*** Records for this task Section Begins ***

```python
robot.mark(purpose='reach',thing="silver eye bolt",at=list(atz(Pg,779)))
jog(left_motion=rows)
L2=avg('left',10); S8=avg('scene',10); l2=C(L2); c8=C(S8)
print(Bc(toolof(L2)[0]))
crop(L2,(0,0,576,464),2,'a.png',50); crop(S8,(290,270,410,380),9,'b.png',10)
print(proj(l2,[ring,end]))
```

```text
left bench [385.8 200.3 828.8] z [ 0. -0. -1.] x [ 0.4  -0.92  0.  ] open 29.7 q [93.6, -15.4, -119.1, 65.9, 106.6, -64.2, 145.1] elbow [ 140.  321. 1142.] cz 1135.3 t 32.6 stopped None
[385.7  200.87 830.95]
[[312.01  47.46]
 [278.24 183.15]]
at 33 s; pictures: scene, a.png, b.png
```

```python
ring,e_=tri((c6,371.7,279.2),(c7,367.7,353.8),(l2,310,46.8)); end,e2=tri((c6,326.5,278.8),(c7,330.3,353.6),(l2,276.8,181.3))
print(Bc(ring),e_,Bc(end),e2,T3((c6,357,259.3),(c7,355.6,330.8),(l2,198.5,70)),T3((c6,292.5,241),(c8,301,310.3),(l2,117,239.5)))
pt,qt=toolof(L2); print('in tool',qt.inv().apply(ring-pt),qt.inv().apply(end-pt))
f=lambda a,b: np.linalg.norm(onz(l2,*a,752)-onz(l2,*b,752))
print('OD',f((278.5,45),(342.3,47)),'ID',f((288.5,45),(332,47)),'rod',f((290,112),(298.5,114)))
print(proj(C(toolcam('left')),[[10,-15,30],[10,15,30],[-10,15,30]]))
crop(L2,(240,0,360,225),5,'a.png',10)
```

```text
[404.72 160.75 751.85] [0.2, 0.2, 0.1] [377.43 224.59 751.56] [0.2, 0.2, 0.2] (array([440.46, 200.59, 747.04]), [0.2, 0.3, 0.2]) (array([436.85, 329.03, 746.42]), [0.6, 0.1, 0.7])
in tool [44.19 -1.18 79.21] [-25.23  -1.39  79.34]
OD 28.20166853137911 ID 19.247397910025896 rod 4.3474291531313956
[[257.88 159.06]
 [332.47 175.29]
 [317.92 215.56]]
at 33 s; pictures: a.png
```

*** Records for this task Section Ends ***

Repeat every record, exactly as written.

```python
robot.mark(purpose='reach',thing="silver eye bolt",at=list(atz(Pg,779)))
jog(left_motion=rows)
L2=avg('left',10); S8=avg('scene',10); l2=C(L2); c8=C(S8)
print(Bc(toolof(L2)[0]))
crop(L2,(0,0,576,464),2,'a.png',50); crop(S8,(290,270,410,380),9,'b.png',10)
print(proj(l2,[ring,end]))
```

```text
left bench [385.8 200.3 828.8] z [ 0. -0. -1.] x [ 0.4  -0.92  0.  ] open 29.7 q [93.6, -15.4, -119.1, 65.9, 106.6, -64.2, 145.1] elbow [ 140.  321. 1142.] cz 1135.3 t 32.6 stopped None
[385.7  200.87 830.95]
[[312.01  47.46]
 [278.24 183.15]]
at 33 s; pictures: scene, a.png, b.png
```

```python
ring,e_=tri((c6,371.7,279.2),(c7,367.7,353.8),(l2,310,46.8)); end,e2=tri((c6,326.5,278.8),(c7,330.3,353.6),(l2,276.8,181.3))
print(Bc(ring),e_,Bc(end),e2,T3((c6,357,259.3),(c7,355.6,330.8),(l2,198.5,70)),T3((c6,292.5,241),(c8,301,310.3),(l2,117,239.5)))
pt,qt=toolof(L2); print('in tool',qt.inv().apply(ring-pt),qt.inv().apply(end-pt))
f=lambda a,b: np.linalg.norm(onz(l2,*a,752)-onz(l2,*b,752))
print('OD',f((278.5,45),(342.3,47)),'ID',f((288.5,45),(332,47)),'rod',f((290,112),(298.5,114)))
print(proj(C(toolcam('left')),[[10,-15,30],[10,15,30],[-10,15,30]]))
crop(L2,(240,0,360,225),5,'a.png',10)
```

```text
[404.72 160.75 751.85] [0.2, 0.2, 0.1] [377.43 224.59 751.56] [0.2, 0.2, 0.2] (array([440.46, 200.59, 747.04]), [0.2, 0.3, 0.2]) (array([436.85, 329.03, 746.42]), [0.6, 0.1, 0.7])
in tool [44.19 -1.18 79.21] [-25.23  -1.39  79.34]
OD 28.20166853137911 ID 19.247397910025896 rod 4.3474291531313956
[[257.88 159.06]
 [332.47 175.29]
 [317.92 215.56]]
at 33 s; pictures: a.png
```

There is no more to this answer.